The fluoresceinyl (Flu) group has been linked by an amide bond to the side chain amino group at position 8 of (a) two oxytocin (OT) antagonists, to give d(CH(2))(5)[Tyr(Me)(2),Thr(4),Orn(8)(5/6C-Flu),Tyr-NH(2)(9)]VT (Orn(8)(5/6C-Flu)OTA) (1) and desGly-NH(2),d(CH(2))(5)[D- Tyr(2),Thr(4),Orn(8)(5/6C-Flu)]VT (2), and (b) eight Lys(8) and Orn(8) analogues of potent OT agonists, to give d[Lys(8)(5/6C-Flu)]VT (3), d[Thr(4),Lys(8)(5/6C-Flu)]VT (4), [HO(1)][Lys(8)(5/6C-Flu)]VT (5), [HO(1)][Thr(4),Lys(8)(5/6C-Flu)]VT (6), d[Orn(8)(5/6C-Flu)]VT (7), d[Thr(4),Orn(8)(5/6C-Flu)]VT (8), [HO(1)][Orn(8)(5/6C-Flu)]VT (9), and [HO(1)][Thr(4),Orn(8)(5/6C-Flu)]VT (10). The tetramethylrhodamyl (Rhm) group was attached to the precursor peptide of 9 to give [HO(1)][Orn(8)(5/6C-Rhm)]VT (11). All 11 fluorescent peptides were evaluated in human OT and vasopressin V(1a) (vasoconstrictor), V(1b) (pituitary), and V(2) (antidiuretic) receptor binding and functional assays. With K(d) = 6.24, 217, >10000, and >10000 nM for the OT, V(1a), V(1b), and V(2) receptors, peptide 1 is a potent and selective fluorescent OT antagonist and may be useful for specifically labeling OT receptors while peptide 2 exhibits low affinities for all the receptors. The fluorescent peptides 3-10 are all very potent agonists for the human OT receptor. They exhibit the following K(d) values (nM) for the human OT, V(1a), V(1b), and V(2) receptors, respectively: (3) 0.29, 57, 124, >10000; (4) 1.8, 25.5, 150, >10000; (5) 0.34, 13.7, 66, nd (not determined); (6) 0.32, 17.3, 53, >10000; (7) 0.25, 107, 393, >10000; (8) 0.40, 30, 282, >10000; (9) 0.18, 12.2, 126, nd; (10) 0.17, 11.8, 87, >1000; (11) 0.092, 7.36, nd, nd. Peptide 7 exhibits both a high affinity and a high selectivity for human OT receptors. Peptides 7 and 11 were utilized to study the internalization of the OT receptor-ligand complex. Preliminary studies indicate that this process is similar to that observed for the vasopressin V(1a) receptor and differs from that observed for vasopressin V(2) receptors. Some or all of the fluorescent OT antagonists and agonists reported here are very promising new fluorescent ligands for labeling cells which express the human OT receptor and are also useful tools to follow endocytosis of the receptor-ligand complex.

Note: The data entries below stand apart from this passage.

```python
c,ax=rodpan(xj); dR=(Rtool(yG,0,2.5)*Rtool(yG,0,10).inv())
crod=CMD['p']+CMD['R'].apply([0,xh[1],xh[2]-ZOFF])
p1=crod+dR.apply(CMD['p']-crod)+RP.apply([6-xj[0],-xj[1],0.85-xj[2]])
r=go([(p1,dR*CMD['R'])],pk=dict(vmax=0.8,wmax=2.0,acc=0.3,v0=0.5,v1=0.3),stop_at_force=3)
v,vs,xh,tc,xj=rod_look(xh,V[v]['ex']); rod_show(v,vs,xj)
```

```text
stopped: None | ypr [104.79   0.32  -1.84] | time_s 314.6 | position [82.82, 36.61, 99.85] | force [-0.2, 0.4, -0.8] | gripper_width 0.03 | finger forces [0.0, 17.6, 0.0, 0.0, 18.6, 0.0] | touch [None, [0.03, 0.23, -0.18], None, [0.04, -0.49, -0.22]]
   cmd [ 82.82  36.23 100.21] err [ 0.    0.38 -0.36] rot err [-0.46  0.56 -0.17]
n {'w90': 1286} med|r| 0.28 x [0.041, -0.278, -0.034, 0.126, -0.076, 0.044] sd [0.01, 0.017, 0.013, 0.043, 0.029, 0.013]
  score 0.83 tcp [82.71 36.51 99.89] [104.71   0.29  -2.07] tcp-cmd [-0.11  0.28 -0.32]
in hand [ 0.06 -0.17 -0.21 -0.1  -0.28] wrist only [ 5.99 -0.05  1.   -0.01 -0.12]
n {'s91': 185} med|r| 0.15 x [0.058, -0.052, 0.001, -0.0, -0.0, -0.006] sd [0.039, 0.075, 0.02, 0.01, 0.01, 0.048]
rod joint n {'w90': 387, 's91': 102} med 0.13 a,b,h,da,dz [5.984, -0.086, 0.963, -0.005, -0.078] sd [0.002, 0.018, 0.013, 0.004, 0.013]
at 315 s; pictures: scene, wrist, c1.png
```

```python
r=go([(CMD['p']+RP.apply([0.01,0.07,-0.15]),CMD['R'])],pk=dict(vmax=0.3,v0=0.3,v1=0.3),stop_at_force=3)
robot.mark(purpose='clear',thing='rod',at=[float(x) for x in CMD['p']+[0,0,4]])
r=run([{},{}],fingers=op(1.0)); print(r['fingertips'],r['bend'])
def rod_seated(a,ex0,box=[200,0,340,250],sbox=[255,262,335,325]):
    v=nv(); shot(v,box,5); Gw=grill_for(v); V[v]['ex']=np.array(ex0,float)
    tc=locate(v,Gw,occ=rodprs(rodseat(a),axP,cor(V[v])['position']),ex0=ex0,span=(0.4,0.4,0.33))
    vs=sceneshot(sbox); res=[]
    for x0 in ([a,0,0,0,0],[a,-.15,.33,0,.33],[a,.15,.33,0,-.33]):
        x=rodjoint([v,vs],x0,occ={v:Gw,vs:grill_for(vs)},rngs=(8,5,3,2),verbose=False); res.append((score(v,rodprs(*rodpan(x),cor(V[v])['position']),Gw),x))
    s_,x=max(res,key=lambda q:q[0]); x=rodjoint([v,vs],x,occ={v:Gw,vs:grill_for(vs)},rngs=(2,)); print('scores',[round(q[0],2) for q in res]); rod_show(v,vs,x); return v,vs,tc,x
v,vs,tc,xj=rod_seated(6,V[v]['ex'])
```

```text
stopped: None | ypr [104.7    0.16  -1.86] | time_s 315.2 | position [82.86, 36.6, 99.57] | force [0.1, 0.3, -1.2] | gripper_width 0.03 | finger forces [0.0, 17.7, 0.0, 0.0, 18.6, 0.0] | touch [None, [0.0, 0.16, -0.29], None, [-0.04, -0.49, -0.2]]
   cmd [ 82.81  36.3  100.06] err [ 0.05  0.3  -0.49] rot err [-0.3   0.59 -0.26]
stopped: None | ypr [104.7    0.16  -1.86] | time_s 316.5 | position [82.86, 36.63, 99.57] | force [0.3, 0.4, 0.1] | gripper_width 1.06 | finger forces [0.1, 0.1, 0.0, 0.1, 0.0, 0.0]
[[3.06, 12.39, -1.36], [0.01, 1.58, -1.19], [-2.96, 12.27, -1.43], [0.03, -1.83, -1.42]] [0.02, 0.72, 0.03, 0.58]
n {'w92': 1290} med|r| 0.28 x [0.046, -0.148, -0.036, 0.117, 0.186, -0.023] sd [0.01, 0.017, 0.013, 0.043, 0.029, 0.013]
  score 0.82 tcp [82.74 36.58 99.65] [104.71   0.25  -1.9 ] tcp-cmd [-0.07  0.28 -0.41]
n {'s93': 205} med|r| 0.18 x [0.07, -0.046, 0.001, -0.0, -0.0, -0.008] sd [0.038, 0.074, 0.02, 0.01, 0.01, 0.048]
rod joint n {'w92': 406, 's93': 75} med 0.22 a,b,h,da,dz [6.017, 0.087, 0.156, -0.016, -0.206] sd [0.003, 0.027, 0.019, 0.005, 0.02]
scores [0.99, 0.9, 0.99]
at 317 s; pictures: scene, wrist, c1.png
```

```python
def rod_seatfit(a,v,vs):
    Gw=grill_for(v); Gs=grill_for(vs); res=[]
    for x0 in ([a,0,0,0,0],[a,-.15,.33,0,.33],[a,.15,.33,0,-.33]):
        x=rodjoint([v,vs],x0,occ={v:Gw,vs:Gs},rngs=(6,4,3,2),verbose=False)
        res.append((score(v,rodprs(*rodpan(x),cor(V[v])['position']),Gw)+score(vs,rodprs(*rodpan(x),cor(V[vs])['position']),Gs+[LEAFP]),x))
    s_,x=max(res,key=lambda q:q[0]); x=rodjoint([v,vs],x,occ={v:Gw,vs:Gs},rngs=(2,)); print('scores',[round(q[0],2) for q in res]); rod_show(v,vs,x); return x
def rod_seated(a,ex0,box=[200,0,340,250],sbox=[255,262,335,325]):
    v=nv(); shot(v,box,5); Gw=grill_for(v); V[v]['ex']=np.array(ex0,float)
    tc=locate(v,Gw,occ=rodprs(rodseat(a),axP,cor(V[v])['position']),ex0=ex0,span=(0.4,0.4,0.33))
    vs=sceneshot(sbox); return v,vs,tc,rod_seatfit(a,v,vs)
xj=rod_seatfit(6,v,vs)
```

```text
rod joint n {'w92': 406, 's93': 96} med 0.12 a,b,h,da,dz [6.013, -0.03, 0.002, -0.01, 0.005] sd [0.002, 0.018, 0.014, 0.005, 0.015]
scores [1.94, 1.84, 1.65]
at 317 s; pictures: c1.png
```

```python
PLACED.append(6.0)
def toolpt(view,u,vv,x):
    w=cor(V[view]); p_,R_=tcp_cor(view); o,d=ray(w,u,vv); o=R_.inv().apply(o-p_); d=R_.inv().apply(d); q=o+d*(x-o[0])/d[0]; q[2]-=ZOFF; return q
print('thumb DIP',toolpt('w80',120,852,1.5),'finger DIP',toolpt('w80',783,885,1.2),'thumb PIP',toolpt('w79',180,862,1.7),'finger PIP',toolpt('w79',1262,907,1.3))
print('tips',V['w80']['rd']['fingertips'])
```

荧光素基(Flu)已通过酰胺键与(a)两种催产素(OT)拮抗剂第8位的侧链氨基相连,得到d(CH(2))(5)[Tyr(Me)(2),Thr(4),Orn(8)(5/6C-Flu),Tyr-NH(2)(9)]VT(Orn(8)(5/6C-Flu)OTA)(1)和去甘氨酰胺、d(CH(2))(5)[D-Tyr(2),Thr(4),Orn(8)(5/6C-Flu)]VT(2);以及(b)八种强效OT激动剂的Lys(8)和Orn(8)类似物,得到d[Lys(8)(5/6C-Flu)]VT(3)、d[Thr(4),Lys(8)(5/6C-Flu)]VT(4)、[HO(1)][Lys(8)(5/6C-Flu)]VT(5)、[HO(1)][Thr(4),Lys(8)(5/6C-Flu)]VT(6)、d[Orn(8)(5/6C-Flu)]VT(7)、d[Thr(4),Orn(8)(5/6C-Flu)]VT(8)、[HO(1)][Orn(8)(5/6C-Flu)]VT(9)和[HO(1)][Thr(4),Orn(8)(5/6C-Flu)]VT(10)。四甲基罗丹明基(Rhm)连接到9的前体肽上,得到[HO(1)][Orn(8)(5/6C-Rhm)]VT(11)。对所有11种荧光肽进行了人OT和血管加压素V(1a)(血管收缩剂)、V(1b)(垂体)和V(2)(抗利尿)受体结合及功能测定。肽1对OT、V(1a)、V(1b)和V(2)受体的解离常数(K(d))分别为6.